Are there rules anywhere for reprogramming droids?
If you just want to reprogram a droid for different loyalties, or maybe a different personality, I would think that might just be an opposed roll of Computers vs, the droid's Discipline. And then you end up with a droid who likes the Rebellion instead of the Empire.
If you want to "reprogram" a droid so its skills are better (to improve its prime directives), that might be a Computers check with the difficulty based on what you're trying to accomplish. Say, improving the droid's existing Ranged (Light) skill by 1 might be an Average difficulty. Adding Tricky Target to a pilot droid's repertoire might be a Hard difficulty check.

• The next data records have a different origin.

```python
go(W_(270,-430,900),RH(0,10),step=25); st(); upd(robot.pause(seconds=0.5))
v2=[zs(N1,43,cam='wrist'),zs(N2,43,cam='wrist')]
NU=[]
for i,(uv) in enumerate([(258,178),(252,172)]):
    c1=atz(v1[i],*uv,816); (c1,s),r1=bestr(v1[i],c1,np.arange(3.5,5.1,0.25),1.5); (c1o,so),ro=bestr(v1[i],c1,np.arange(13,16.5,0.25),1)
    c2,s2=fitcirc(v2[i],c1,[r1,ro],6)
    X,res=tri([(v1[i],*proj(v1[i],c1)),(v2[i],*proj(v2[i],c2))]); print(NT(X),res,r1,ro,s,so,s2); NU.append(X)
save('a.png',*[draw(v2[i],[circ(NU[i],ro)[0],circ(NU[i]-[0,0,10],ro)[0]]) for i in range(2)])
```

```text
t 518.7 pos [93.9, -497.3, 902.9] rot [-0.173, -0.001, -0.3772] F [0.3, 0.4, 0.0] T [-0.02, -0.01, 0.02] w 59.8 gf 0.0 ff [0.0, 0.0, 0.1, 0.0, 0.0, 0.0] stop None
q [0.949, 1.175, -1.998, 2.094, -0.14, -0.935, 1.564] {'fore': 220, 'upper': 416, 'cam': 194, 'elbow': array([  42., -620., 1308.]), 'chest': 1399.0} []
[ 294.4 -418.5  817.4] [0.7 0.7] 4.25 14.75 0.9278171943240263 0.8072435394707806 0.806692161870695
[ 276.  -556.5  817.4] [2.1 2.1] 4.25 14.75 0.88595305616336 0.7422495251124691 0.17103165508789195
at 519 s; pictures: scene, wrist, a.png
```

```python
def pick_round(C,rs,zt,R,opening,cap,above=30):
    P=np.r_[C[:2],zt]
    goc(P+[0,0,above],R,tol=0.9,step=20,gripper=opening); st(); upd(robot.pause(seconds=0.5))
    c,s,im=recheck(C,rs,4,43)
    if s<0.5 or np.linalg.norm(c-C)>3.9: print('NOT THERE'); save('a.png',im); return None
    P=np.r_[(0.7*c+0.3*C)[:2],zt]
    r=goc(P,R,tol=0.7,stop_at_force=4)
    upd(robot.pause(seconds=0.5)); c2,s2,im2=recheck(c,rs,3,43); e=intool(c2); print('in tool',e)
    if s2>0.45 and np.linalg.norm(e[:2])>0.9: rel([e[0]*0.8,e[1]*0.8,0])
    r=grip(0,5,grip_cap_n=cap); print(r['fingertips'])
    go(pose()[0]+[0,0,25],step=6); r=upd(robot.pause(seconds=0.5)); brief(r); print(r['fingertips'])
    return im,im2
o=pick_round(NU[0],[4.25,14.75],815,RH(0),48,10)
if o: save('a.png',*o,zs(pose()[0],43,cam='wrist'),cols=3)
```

Adding a second pair of arms would be a Mechanics check to assemble, and then a Computers check to add the software that would allow the droid make proper use of those arms (the Additional Limbs benefit some species have).
But how does one reprogram a droid to perform a different job altogether? Do you use the droid crafting rules in Special Modifications?
What I'm thinking...
Step 1: Select Template. In this case, no matter what the droid was previously programmed for, you are selecting its new template.
Step 2: Acquire Materials. You have an existing droid. It is already acquired. But, how you got the droid, and what shape it is in, can certainly vary. It can cost money; it can cost adventure. Whatever.
Step 3: Chassis Construction. "But, Rich. The droid is already built. Why am I making this roll?" The droid chassis may already be built, but it may need repairs or you might need to rebuild it some for its new programming. Turning a protocol droid into an assassin droid might require giving its arms more flexibility or attaching blades to its fingers. Recycling the remains of a couple deactivated battle droids into the crew's new co-pilot droid might require some significant repair work. If you already have a droid-person that you are reprogramming, make the Mechanics check one difficulty easier for the intended new chassis.
Step 4: Program Directives. Here is where you are replacing the droid's old programming with the new. The check stands as it is in Table 3-9, but upgrade the difficulty a number of times equal to the droid's Willpower (or Intellect maybe?) because you are trying to overwrite old coding that you might find undesirable but that the droid sees as its core self. Add one or more Setback Dice if the new programming is vastly different from the old.
For the droidcrafter, reprogramming a droid instead of building a new one offers a benefit but at a cost. Acquiring materials and building the chassis is easier, unless you really have something more specific in mind such as building a protocol droid out of an IG-100 that you have yet to acquire. But then programming the new directives is more difficult.